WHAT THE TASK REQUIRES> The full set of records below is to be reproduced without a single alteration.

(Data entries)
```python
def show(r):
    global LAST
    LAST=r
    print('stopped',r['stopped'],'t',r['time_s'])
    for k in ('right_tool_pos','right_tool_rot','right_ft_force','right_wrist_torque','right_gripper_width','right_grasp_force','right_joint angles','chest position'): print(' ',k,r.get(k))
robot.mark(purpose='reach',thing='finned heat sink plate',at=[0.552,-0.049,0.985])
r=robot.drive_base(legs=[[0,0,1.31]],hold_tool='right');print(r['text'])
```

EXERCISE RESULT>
```python
def show(r):
    global LAST
    LAST=r
    print('stopped',r['stopped'],'t',r['time_s'])
    for k in ('right_tool_pos','right_tool_rot','right_ft_force','right_wrist_torque','right_gripper_width','right_grasp_force','right_joint angles','chest position'): print(' ',k,r.get(k))
robot.mark(purpose='reach',thing='finned heat sink plate',at=[0.552,-0.049,0.985])
r=robot.drive_base(legs=[[0,0,1.31]],hold_tool='right');print(r['text'])
```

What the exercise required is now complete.